Minnesota's pioneering clean energy policies could be headed for major changes.
The Next Generation Energy Act was passed with strong bipartisan support and signed by Gov. Tim Pawlenty in 2007. At the time, it placed Minnesota in the forefront of states aiming to develop local energy and reduce greenhouse gases.
2007 LAW IS GOVERNMENT INTERFERENCE, REPUBLICANS SAY
Now Republican legislative leaders feel that the 2007 legislation is a government interference that is holding back the state's economic recovery.
Some observers are surprised that leaders in the new Republican majority are championing bills on energy policy so early in a legislative session that is supposed to concentrate on jobs and the impending state deficit.
Rep. Mike Beard, R-Shakopee, is chief author of a bill to repeal the state's restrictions on new coal-fired power plants.
Those restrictions are part of the Next Generation Energy Act, a measure that was very popular at the time -- Beard even voted for the final bill himself -- but now he said that vote was a mistake, and it's time to undo it.
Beard said as soon as the recession is over, our economy will demand more energy, and we shouldn't cripple ourselves with bans and restrictions on power. He said he does not believe global warming is a big problem.
"The climate changed before we were here; the climate will change long after we're gone," Beard said. "It just changes; it's always variable. Do we have an impact? Sure we do. But does that mean we have to stop everything and go back to windmills and rubbing sticks together? I don't think so."
Beard's bill would repeal the parts of the 2007 legislation that prohibit a utility from building a new coal plant, or importing more coal-generated electricity, unless it offsets the added carbon emissions or until the state has a plan in place to reduce greenhouse gases.
Beard said he approaches energy questions with a philosophy that government usually causes more problems than it fixes.
"Instead of letting bright people, people with ingenuity, find a better way, we try to pick the winners and losers and proscribe what we're going to do going forward," Beard said. "With the best of intentions, we gum things up ... and I'm trying to un-gum it."

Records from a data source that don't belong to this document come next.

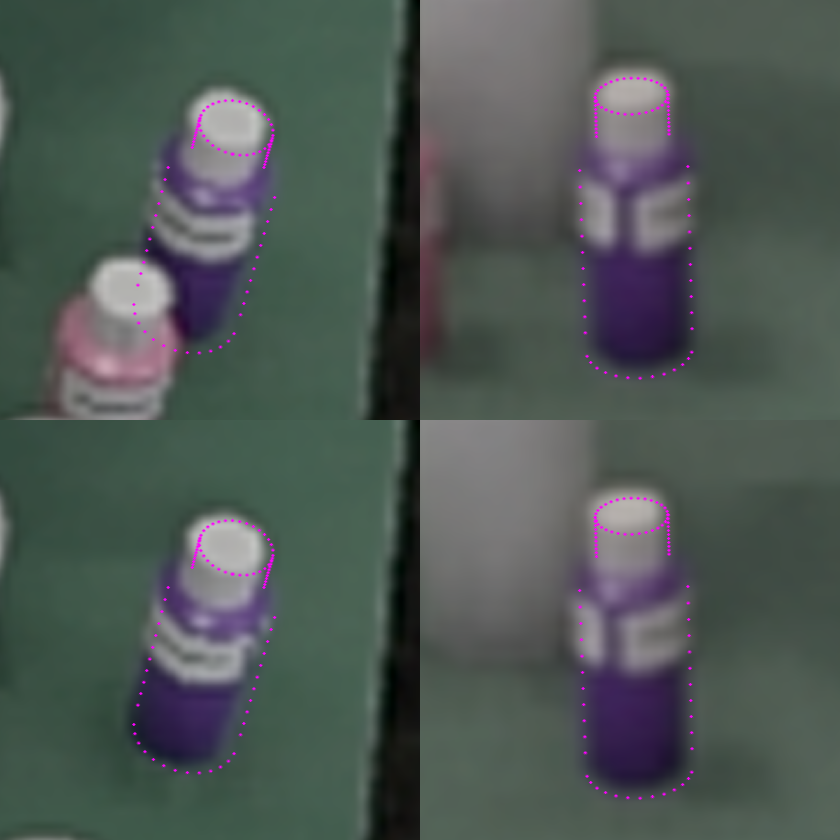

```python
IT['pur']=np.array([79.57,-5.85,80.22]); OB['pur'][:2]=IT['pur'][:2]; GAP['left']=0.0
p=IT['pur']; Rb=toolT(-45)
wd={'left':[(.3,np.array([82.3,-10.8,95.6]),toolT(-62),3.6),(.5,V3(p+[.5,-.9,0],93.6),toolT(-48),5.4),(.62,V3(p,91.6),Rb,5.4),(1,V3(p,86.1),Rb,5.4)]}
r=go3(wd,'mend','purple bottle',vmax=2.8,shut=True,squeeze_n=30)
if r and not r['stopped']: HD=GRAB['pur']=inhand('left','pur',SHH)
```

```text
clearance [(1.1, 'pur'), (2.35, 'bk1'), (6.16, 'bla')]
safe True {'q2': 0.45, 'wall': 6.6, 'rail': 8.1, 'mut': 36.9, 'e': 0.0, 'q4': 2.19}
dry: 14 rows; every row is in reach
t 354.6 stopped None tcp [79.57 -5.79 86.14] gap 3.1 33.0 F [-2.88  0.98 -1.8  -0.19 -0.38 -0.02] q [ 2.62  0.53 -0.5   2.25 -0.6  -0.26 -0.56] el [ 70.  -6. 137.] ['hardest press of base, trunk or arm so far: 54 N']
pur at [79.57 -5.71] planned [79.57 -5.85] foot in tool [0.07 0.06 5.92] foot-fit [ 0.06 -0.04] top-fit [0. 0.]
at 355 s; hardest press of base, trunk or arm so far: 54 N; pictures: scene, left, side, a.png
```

A NUMBER OF REPEAL BILLS IN THE WORKS
Beard's bill is one of several aimed at dismantling the current rules on energy. A bill to repeal Minnesota's moratorium on new nuclear plants has cleared one House committee. Waiting in the wings is a bill to repeal the state's efficiency goals and renewable mandates.
Another bill states that Minnesotans can indefinitely use incandescent light bulbs, as long as they're manufactured in the U.S. Current U.S. law requires light bulbs to become much more efficient, so much so that incandescent lights are expected to eventually be phased out.

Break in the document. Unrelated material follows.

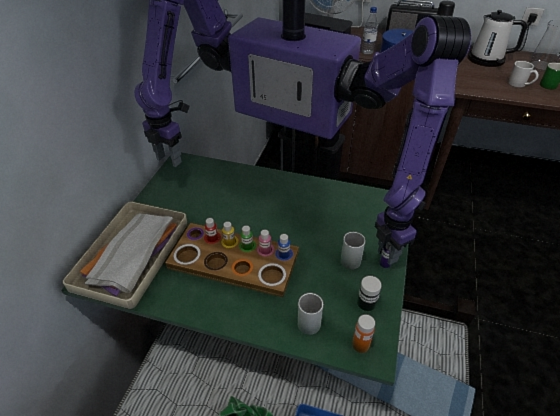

The chief author of that energy legislation back in 2007 was Rep. Bill Hilty, DFL-Finlayson. Hilty said passing the Next Generation Energy Act was like putting out a sign to let businesses know the state was ready to embrace renewable energy. He said it was designed to encourage new technology companies to locate and expand here.
"Why we want to turn our back on that and send a message to people interested in going to states that are receptive to that kind of technology, and say, 'No we're going to look at burning more coal instead,' ... the logic of that escapes me," Hilty said.
The nuclear and coal bills may be largely symbolic, because Minnesota utilities say they don't need that type of power for at least the next 15 years.
Linda Taylor, clean energy director at the group Fresh Energy, said planners at the federal and regional levels are figuring out how to incorporate renewable energy into the national grid.
"The whole system is moving beyond this almost silly discussion we're having in Minnesota about whether or not we're going to build nuclear power plants or coal power plants," Taylor said. "We're kind of behind the times I think on these things.
Nationally, there is no strong trend on energy issues -- some states are backing off on their commitments to renewable energies, while others are holding fast.
Gov. Mark Dayton has not said whether he would veto any particular bill yet, but during the campaign he advocated keeping the moratorium on new nuclear plants.